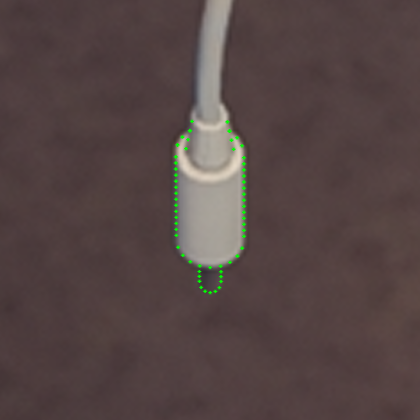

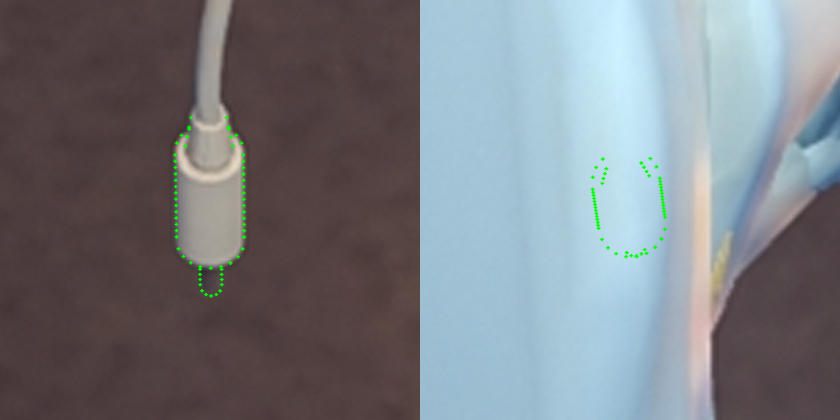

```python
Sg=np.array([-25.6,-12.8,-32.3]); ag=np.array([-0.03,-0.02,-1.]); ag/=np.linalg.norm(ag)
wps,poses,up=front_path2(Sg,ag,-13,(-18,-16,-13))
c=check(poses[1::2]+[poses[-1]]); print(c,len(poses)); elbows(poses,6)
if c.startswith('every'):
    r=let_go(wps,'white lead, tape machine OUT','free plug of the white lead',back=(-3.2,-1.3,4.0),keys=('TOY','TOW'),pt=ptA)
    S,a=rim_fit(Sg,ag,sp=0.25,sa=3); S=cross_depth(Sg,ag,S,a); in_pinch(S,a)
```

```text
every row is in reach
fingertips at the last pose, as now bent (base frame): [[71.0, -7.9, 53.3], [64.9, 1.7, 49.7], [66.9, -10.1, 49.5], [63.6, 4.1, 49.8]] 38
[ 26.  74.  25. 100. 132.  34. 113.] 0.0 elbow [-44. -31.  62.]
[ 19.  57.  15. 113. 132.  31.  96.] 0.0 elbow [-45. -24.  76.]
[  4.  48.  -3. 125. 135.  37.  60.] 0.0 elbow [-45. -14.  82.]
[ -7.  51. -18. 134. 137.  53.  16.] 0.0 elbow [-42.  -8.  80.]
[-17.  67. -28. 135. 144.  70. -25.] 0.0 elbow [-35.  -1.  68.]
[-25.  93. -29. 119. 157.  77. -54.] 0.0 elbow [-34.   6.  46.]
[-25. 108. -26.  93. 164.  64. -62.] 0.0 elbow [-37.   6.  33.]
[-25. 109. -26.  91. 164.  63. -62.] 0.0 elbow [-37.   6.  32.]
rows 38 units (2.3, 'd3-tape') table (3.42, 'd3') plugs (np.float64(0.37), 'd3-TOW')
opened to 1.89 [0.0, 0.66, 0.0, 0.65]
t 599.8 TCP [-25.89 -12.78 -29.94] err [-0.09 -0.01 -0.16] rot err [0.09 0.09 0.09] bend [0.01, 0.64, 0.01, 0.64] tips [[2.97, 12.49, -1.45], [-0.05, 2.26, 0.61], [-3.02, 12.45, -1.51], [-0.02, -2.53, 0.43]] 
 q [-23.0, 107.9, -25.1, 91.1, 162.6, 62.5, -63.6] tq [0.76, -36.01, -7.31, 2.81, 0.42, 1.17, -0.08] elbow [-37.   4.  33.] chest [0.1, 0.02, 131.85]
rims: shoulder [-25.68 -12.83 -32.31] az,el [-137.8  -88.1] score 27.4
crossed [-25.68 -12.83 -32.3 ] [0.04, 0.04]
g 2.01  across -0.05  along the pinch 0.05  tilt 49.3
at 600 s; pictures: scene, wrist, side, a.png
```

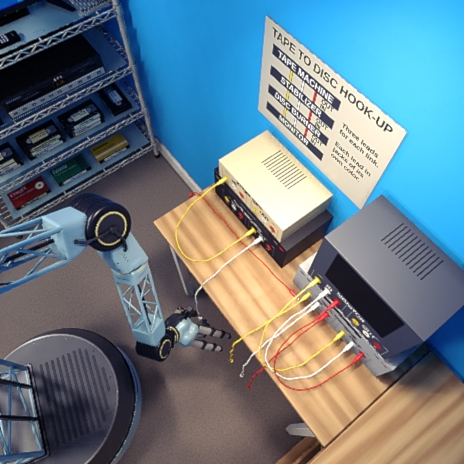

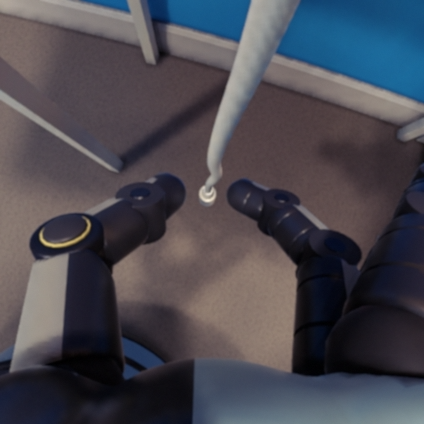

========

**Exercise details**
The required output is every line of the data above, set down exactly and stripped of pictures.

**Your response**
```python
Sg=np.array([-25.6,-12.8,-32.3]); ag=np.array([-0.03,-0.02,-1.]); ag/=np.linalg.norm(ag)
wps,poses,up=front_path2(Sg,ag,-13,(-18,-16,-13))
c=check(poses[1::2]+[poses[-1]]); print(c,len(poses)); elbows(poses,6)
if c.startswith('every'):
    r=let_go(wps,'white lead, tape machine OUT','free plug of the white lead',back=(-3.2,-1.3,4.0),keys=('TOY','TOW'),pt=ptA)
    S,a=rim_fit(Sg,ag,sp=0.25,sa=3); S=cross_depth(Sg,ag,S,a); in_pinch(S,a)
```

```text
every row is in reach
fingertips at the last pose, as now bent (base frame): [[71.0, -7.9, 53.3], [64.9, 1.7, 49.7], [66.9, -10.1, 49.5], [63.6, 4.1, 49.8]] 38
[ 26.  74.  25. 100. 132.  34. 113.] 0.0 elbow [-44. -31.  62.]
[ 19.  57.  15. 113. 132.  31.  96.] 0.0 elbow [-45. -24.  76.]
[  4.  48.  -3. 125. 135.  37.  60.] 0.0 elbow [-45. -14.  82.]
[ -7.  51. -18. 134. 137.  53.  16.] 0.0 elbow [-42.  -8.  80.]
[-17.  67. -28. 135. 144.  70. -25.] 0.0 elbow [-35.  -1.  68.]
[-25.  93. -29. 119. 157.  77. -54.] 0.0 elbow [-34.   6.  46.]
[-25. 108. -26.  93. 164.  64. -62.] 0.0 elbow [-37.   6.  33.]
[-25. 109. -26.  91. 164.  63. -62.] 0.0 elbow [-37.   6.  32.]
rows 38 units (2.3, 'd3-tape') table (3.42, 'd3') plugs (np.float64(0.37), 'd3-TOW')
opened to 1.89 [0.0, 0.66, 0.0, 0.65]
t 599.8 TCP [-25.89 -12.78 -29.94] err [-0.09 -0.01 -0.16] rot err [0.09 0.09 0.09] bend [0.01, 0.64, 0.01, 0.64] tips [[2.97, 12.49, -1.45], [-0.05, 2.26, 0.61], [-3.02, 12.45, -1.51], [-0.02, -2.53, 0.43]] 
 q [-23.0, 107.9, -25.1, 91.1, 162.6, 62.5, -63.6] tq [0.76, -36.01, -7.31, 2.81, 0.42, 1.17, -0.08] elbow [-37.   4.  33.] chest [0.1, 0.02, 131.85]
rims: shoulder [-25.68 -12.83 -32.31] az,el [-137.8  -88.1] score 27.4
crossed [-25.68 -12.83 -32.3 ] [0.04, 0.04]
g 2.01  across -0.05  along the pinch 0.05  tilt 49.3
at 600 s; pictures: scene, wrist, side, a.png
```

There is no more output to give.